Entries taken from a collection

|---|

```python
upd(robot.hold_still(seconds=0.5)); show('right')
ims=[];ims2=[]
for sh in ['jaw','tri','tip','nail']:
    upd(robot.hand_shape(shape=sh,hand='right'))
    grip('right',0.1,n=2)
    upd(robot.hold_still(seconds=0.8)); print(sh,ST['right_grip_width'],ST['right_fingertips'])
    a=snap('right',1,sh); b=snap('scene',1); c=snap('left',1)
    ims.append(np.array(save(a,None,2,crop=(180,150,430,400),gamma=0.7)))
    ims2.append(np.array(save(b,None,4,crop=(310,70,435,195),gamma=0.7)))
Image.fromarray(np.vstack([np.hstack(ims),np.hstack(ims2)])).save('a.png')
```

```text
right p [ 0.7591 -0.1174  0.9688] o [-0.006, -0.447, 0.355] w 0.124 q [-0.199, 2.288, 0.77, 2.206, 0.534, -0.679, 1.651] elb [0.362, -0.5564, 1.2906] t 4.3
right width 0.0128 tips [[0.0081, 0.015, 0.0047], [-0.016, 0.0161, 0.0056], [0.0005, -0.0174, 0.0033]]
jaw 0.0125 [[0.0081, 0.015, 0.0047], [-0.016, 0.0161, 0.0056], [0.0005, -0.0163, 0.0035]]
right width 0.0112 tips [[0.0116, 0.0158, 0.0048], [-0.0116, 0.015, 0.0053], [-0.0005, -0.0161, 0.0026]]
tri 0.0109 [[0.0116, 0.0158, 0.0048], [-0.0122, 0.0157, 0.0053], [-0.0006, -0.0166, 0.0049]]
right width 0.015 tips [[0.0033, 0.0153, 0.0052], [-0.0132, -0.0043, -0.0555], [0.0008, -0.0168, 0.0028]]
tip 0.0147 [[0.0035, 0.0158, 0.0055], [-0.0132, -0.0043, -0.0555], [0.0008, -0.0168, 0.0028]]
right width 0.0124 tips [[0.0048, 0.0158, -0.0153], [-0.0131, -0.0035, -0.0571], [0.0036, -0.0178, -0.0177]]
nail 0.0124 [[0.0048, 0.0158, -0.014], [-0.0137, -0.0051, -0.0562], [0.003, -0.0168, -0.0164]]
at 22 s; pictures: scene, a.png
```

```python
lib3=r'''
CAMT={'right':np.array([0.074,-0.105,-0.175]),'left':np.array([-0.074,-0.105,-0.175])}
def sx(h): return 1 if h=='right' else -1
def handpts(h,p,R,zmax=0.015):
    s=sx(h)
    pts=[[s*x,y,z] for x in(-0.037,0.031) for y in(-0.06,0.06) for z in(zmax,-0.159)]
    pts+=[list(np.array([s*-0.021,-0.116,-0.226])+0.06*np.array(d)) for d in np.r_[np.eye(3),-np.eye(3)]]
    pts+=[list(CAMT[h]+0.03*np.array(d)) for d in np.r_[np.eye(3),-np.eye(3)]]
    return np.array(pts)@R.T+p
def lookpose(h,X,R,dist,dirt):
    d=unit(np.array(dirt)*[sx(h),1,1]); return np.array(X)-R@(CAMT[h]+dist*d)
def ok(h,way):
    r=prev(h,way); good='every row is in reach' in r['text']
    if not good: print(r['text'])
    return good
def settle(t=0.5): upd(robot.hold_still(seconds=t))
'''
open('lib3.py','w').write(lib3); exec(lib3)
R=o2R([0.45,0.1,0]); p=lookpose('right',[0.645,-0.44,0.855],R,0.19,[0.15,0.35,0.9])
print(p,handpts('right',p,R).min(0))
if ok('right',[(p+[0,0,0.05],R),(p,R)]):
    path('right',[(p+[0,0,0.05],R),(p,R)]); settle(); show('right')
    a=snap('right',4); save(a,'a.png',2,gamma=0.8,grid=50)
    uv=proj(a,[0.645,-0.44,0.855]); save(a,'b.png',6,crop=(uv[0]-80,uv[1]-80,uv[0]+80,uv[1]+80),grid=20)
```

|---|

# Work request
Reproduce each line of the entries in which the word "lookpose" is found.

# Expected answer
def lookpose(h,X,R,dist,dirt):
R=o2R([0.45,0.1,0]); p=lookpose('right',[0.645,-0.44,0.855],R,0.19,[0.15,0.35,0.9])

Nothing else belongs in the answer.